NETTALI.COM- A quelques heures du vote du projet de loi n° 46/2020 modifiant la loi No 69-29 du 29 avril 1969 relative à l’état d’urgence et l’état de siège, des organisations de défense des droits de l’homme ruent dans les brancards. La Raddho, la Ligue sénégalaise des droits humains ( Lsdh) et Amnesty Sénégal demandent le retrait du projet.
« Nous demandons solennellement aux autorités sénégalaises de retirer le projet de loi n° 46/2020 modifiant la loi No 69-29 du 29 avril 1969 relative à l’état d’urgence et l’état de siège ». La demande est faite par la Raddho, la Ligue sénégalaise des droits humains ( Lsdh) et Amnesty Sénégal à travers un communiqué conjoint. A la place de la modification, ces organisations de défense des droits de l’homme préconisent « l’élaboration rapide d’un projet de Code de la santé dont certaines dispositions seront dédiées à la gestion des pandémies au Sénégal ». Une telle démarche, arguent-elles, « permettra à l’Assemblée nationale et aux organisations de la société civile de contribuer à la protection des sénégalais dans les situations de pandémie et aux autorités sénégalaises de respecter les engagements souscrits dans le cadre des traités africains et internationaux ».

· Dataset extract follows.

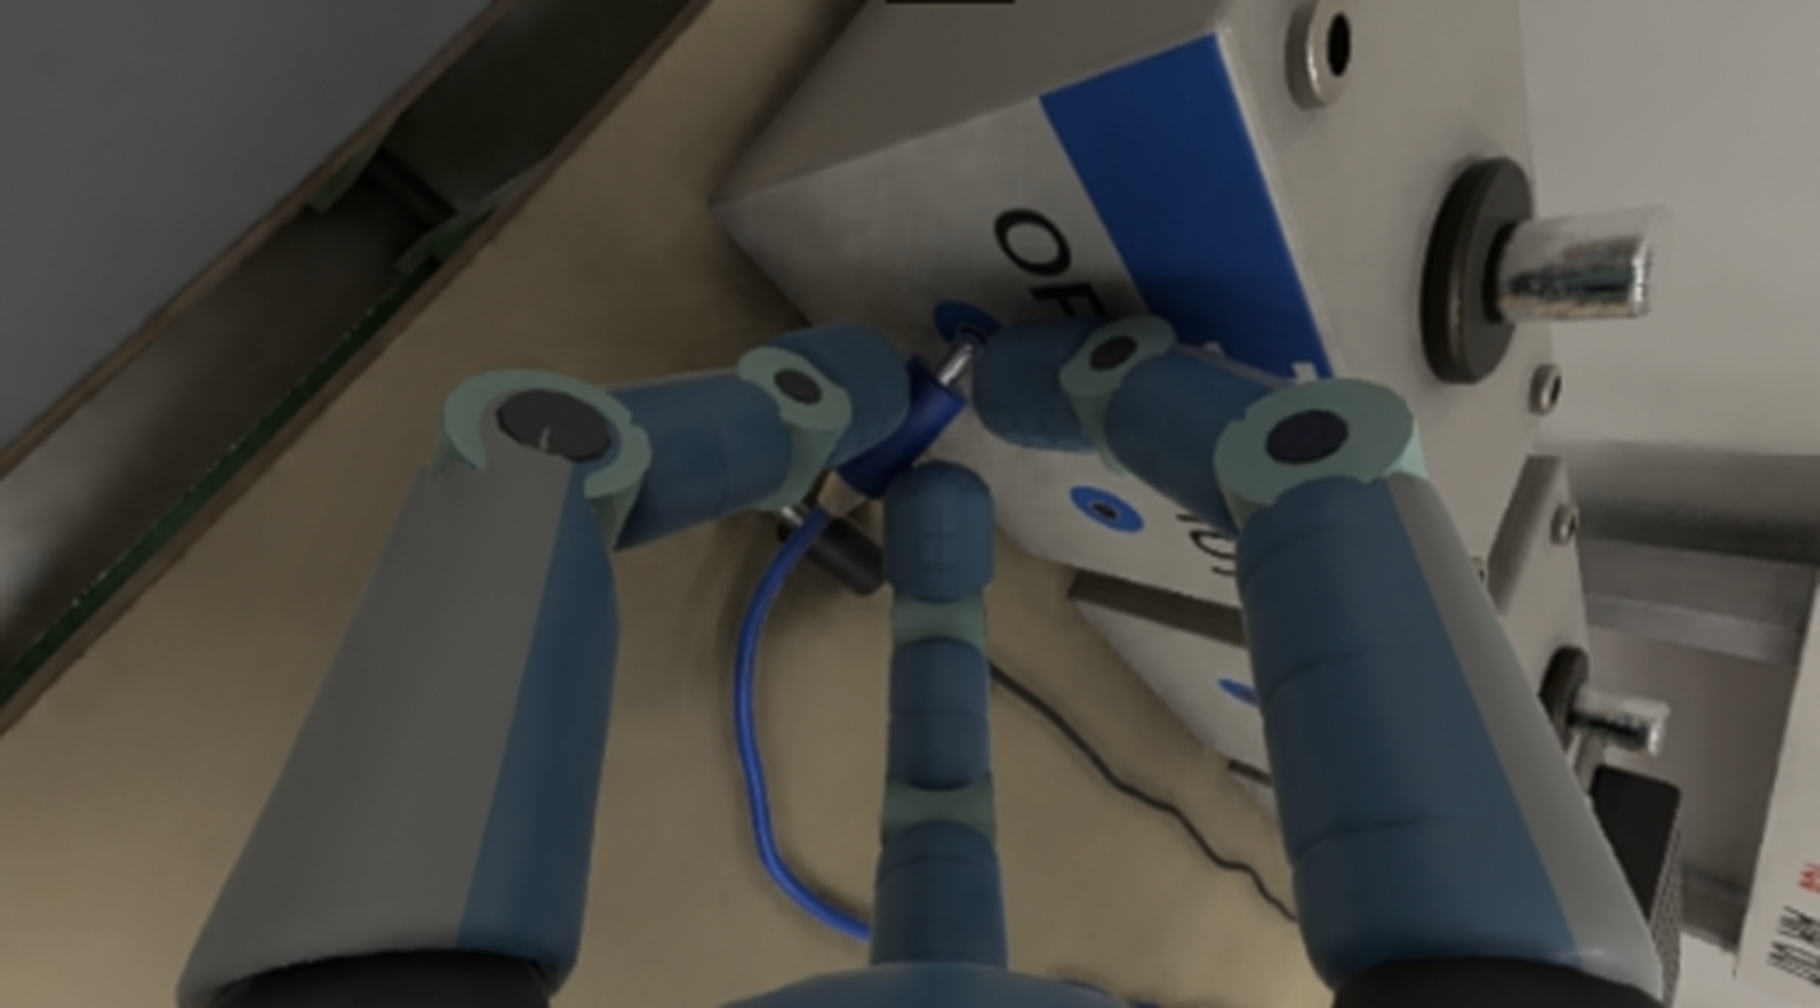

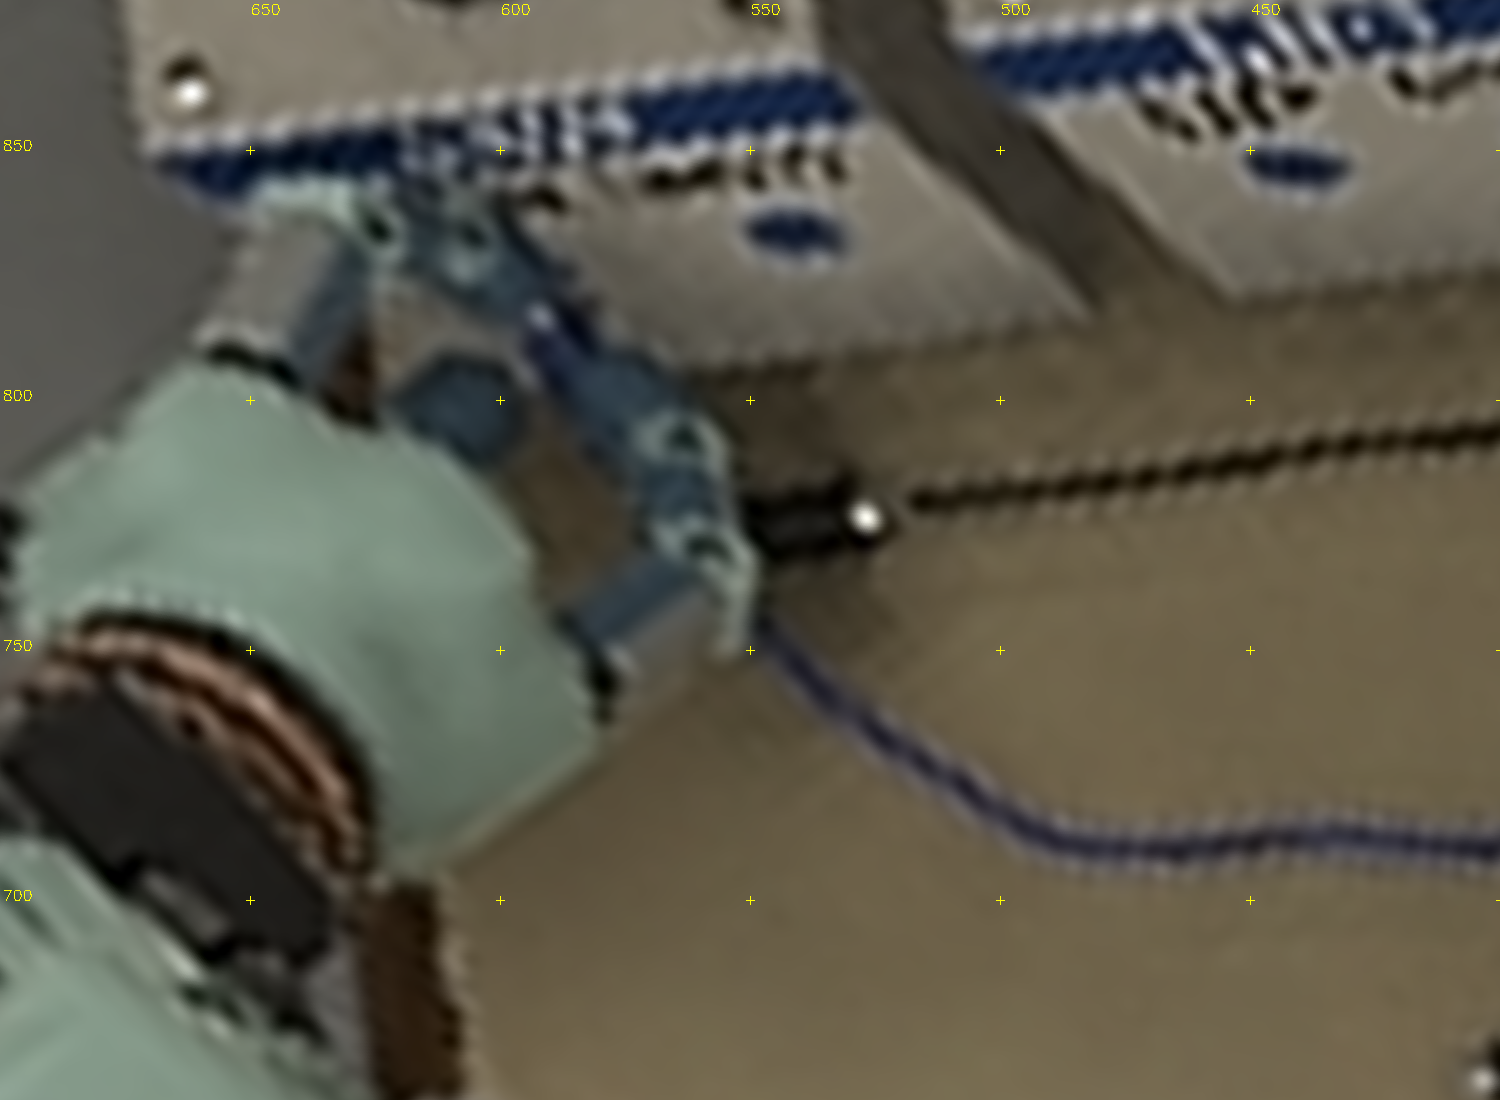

En effet, Me Assane Dioma Ndiaye, Sédikh Niass et Seydi Gassama rappellent dans leur communiqué que cette loi déposée sur le bureau de l’Assemblée nationale et relative à l’état d’urgence et l’état de siège a pour objet principal d’introduire dans la législation sénégalaise un régime juridique de gestion des crises, catastrophes naturelles ou sanitaires qui permettra à l’autorité administrative de « prendre, en dehors de la proclamation de l’état d’urgence, des mesures visant à assurer le fonctionnement normal des services et la protection des populations ».
Selon leur lecture, le projet vise « à permettre à l’autorité exécutive de se passer de toute habilitation de la représentation parlementaire, chaque fois qu’il s’agira de gestion de crises ou catastrophes naturelles ou sanitaires ». « Une telle marginalisation de l’Assemblée nationale sur des questions aussi importantes que l’exercice des droits des citoyens dans un contexte de gestion des situations d’urgence sécuritaire et sanitaire est inacceptable dans un Etat de droit fondé sur la séparation des pouvoirs constitutionnels », alertent les défenseurs des droits de l’homme. Qui font savoir que « dans un tel système, la séparation des pouvoirs exécutif, législatif et judiciaire revêt un statut de droit fondamental qui est inséparable de la protection des droits et libertés consacrés et garantis aux citoyens ».
Il s’y ajoute que, selon eux, « l’urgence sanitaire est différente de l’urgence sécuritaire ». « Elle concerne toute la population et affecte tous les aspects de la vie sociale, économique, publique comme privée, du pays. Elle ne peut donc pas relever d’une loi, même modifiée, sur l’état d’urgence comme l’envisage le gouvernement dans son projet de Loi », indiquent les signataires du communiqué.
C’est pour cette raison, qu’ils demandent le retrait de la loi tout en rappelant que l’Etat sénégalais a prévu, dans le cadre de la mise en œuvre du Plan national de développement sanitaire et social (2019-2028), l’adoption d’un Code de la santé publique dont la fonction principale est de renforcer le cadre institutionnel et juridique de gestion des risques et des urgences sanitaires, afin de répondre aux exigences de l’Organisation mondiale de la santé (OMS) relatives à la mise en œuvre du Règlement sanitaire international (RSI) auquel le Sénégal adhéré en 2005.
Pour finir, les trois organisations ont tenu à rappeler à l’endroit des sages du Conseil Constitutionnel que « la justiciabilité des droits fondamentaux induit un contrôle de constitutionnalité, abstrait ou concret, a priori ou a posteriori, des normes infra-constitutionnelles ».